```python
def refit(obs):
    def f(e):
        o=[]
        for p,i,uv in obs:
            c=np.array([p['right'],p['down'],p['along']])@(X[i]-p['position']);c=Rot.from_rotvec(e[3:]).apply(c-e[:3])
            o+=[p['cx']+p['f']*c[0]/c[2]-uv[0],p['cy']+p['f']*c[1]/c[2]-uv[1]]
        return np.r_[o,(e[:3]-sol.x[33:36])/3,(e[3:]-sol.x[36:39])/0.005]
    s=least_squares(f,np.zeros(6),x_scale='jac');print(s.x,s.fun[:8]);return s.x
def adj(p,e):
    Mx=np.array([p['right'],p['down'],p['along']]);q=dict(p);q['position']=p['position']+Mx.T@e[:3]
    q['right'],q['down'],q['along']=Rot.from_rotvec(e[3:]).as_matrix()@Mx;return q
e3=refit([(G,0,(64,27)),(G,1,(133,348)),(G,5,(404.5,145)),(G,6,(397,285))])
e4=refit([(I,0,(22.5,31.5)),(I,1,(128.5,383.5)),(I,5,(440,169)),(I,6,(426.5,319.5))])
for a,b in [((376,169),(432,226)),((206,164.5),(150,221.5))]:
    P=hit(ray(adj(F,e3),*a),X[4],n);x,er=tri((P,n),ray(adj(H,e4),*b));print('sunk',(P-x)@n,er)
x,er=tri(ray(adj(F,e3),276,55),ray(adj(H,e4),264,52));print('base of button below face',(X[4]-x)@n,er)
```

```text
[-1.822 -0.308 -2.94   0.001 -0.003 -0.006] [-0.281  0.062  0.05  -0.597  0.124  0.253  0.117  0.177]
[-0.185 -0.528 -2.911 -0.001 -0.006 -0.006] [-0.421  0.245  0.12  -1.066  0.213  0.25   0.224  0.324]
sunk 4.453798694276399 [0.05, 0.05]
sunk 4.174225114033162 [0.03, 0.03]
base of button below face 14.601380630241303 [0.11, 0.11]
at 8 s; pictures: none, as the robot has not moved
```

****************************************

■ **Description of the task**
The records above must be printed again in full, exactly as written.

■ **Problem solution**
```python
def refit(obs):
    def f(e):
        o=[]
        for p,i,uv in obs:
            c=np.array([p['right'],p['down'],p['along']])@(X[i]-p['position']);c=Rot.from_rotvec(e[3:]).apply(c-e[:3])
            o+=[p['cx']+p['f']*c[0]/c[2]-uv[0],p['cy']+p['f']*c[1]/c[2]-uv[1]]
        return np.r_[o,(e[:3]-sol.x[33:36])/3,(e[3:]-sol.x[36:39])/0.005]
    s=least_squares(f,np.zeros(6),x_scale='jac');print(s.x,s.fun[:8]);return s.x
def adj(p,e):
    Mx=np.array([p['right'],p['down'],p['along']]);q=dict(p);q['position']=p['position']+Mx.T@e[:3]
    q['right'],q['down'],q['along']=Rot.from_rotvec(e[3:]).as_matrix()@Mx;return q
e3=refit([(G,0,(64,27)),(G,1,(133,348)),(G,5,(404.5,145)),(G,6,(397,285))])
e4=refit([(I,0,(22.5,31.5)),(I,1,(128.5,383.5)),(I,5,(440,169)),(I,6,(426.5,319.5))])
for a,b in [((376,169),(432,226)),((206,164.5),(150,221.5))]:
    P=hit(ray(adj(F,e3),*a),X[4],n);x,er=tri((P,n),ray(adj(H,e4),*b));print('sunk',(P-x)@n,er)
x,er=tri(ray(adj(F,e3),276,55),ray(adj(H,e4),264,52));print('base of button below face',(X[4]-x)@n,er)
```

```text
[-1.822 -0.308 -2.94   0.001 -0.003 -0.006] [-0.281  0.062  0.05  -0.597  0.124  0.253  0.117  0.177]
[-0.185 -0.528 -2.911 -0.001 -0.006 -0.006] [-0.421  0.245  0.12  -1.066  0.213  0.25   0.224  0.324]
sunk 4.453798694276399 [0.05, 0.05]
sunk 4.174225114033162 [0.03, 0.03]
base of button below face 14.601380630241303 [0.11, 0.11]
at 8 s; pictures: none, as the robot has not moved
```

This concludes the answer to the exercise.